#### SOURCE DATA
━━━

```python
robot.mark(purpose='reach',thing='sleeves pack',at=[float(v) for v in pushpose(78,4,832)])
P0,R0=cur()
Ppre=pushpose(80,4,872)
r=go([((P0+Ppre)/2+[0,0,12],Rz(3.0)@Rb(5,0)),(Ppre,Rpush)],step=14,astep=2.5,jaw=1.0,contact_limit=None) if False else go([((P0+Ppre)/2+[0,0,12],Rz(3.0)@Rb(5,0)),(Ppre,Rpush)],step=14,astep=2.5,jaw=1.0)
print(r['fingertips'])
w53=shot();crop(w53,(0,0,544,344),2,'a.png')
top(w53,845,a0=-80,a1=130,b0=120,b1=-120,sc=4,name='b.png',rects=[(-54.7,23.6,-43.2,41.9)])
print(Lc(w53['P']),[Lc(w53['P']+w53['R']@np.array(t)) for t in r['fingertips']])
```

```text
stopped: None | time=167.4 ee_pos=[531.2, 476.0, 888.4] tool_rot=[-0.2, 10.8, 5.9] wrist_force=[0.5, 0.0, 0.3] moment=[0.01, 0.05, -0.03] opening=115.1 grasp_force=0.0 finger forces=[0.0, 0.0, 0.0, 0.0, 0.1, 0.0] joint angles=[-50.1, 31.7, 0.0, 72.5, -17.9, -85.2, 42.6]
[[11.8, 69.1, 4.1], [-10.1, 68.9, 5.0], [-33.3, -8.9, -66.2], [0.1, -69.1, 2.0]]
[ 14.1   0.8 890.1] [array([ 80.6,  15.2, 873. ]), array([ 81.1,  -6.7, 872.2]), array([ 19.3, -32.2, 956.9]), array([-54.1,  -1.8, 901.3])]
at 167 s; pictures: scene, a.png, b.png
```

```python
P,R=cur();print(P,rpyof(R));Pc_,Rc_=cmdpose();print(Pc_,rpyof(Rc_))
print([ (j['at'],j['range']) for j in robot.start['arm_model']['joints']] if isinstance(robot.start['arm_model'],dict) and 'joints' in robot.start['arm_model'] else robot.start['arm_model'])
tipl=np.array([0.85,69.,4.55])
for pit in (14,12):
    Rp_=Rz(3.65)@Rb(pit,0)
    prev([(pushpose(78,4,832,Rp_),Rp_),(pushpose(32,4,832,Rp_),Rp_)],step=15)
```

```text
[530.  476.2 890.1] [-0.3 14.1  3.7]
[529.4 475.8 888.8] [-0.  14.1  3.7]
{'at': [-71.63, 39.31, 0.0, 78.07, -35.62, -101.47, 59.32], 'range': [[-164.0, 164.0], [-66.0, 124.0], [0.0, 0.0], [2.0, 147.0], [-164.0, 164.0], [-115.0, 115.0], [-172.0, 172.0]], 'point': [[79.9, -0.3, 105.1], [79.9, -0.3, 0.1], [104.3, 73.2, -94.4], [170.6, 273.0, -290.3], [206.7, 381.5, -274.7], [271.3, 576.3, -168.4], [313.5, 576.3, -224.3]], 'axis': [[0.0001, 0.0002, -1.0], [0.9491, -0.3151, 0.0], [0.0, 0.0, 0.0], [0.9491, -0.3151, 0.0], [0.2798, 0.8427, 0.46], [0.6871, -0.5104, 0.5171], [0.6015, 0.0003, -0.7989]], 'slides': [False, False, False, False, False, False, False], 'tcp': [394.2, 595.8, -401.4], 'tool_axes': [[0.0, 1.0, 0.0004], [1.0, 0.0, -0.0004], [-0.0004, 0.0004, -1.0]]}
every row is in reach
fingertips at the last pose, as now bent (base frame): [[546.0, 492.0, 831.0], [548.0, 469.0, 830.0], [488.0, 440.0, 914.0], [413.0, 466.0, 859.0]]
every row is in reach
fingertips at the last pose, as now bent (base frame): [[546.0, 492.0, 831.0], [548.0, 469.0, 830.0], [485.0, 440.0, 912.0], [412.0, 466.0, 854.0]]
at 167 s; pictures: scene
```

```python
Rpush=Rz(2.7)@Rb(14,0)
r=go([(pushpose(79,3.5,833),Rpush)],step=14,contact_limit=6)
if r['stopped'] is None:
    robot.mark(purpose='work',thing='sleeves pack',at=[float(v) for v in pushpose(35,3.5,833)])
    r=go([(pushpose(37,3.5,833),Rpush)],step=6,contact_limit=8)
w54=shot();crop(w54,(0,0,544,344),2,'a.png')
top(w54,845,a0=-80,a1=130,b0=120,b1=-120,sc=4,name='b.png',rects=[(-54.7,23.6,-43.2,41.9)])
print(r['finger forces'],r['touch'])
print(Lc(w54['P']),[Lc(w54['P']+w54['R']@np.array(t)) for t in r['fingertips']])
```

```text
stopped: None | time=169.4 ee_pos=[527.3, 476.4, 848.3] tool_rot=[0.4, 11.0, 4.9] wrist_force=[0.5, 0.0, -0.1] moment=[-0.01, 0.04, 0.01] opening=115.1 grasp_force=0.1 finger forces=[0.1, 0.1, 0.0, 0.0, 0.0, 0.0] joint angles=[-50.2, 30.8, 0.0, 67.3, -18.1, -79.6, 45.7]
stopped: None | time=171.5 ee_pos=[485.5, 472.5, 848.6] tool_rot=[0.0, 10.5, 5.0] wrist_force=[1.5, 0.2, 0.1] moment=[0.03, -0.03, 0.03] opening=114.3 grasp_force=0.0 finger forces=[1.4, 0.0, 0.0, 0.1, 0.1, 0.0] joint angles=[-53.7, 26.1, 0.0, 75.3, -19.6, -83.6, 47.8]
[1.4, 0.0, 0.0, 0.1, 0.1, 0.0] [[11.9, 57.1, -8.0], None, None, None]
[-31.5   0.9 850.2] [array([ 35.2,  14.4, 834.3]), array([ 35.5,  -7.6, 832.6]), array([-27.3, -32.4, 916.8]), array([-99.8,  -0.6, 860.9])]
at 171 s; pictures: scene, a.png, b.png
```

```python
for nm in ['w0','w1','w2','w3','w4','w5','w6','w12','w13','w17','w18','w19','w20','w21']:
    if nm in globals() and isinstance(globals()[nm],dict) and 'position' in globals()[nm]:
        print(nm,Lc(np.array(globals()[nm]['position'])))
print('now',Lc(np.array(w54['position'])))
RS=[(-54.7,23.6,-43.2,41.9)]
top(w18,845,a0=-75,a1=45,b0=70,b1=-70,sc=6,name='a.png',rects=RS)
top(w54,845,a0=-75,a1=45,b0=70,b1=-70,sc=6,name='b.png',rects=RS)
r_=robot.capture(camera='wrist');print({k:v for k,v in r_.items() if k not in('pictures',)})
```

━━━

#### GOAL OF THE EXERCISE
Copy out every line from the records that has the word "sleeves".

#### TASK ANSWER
robot.mark(purpose='reach',thing='sleeves pack',at=[float(v) for v in pushpose(78,4,832)])
    robot.mark(purpose='work',thing='sleeves pack',at=[float(v) for v in pushpose(35,3.5,833)])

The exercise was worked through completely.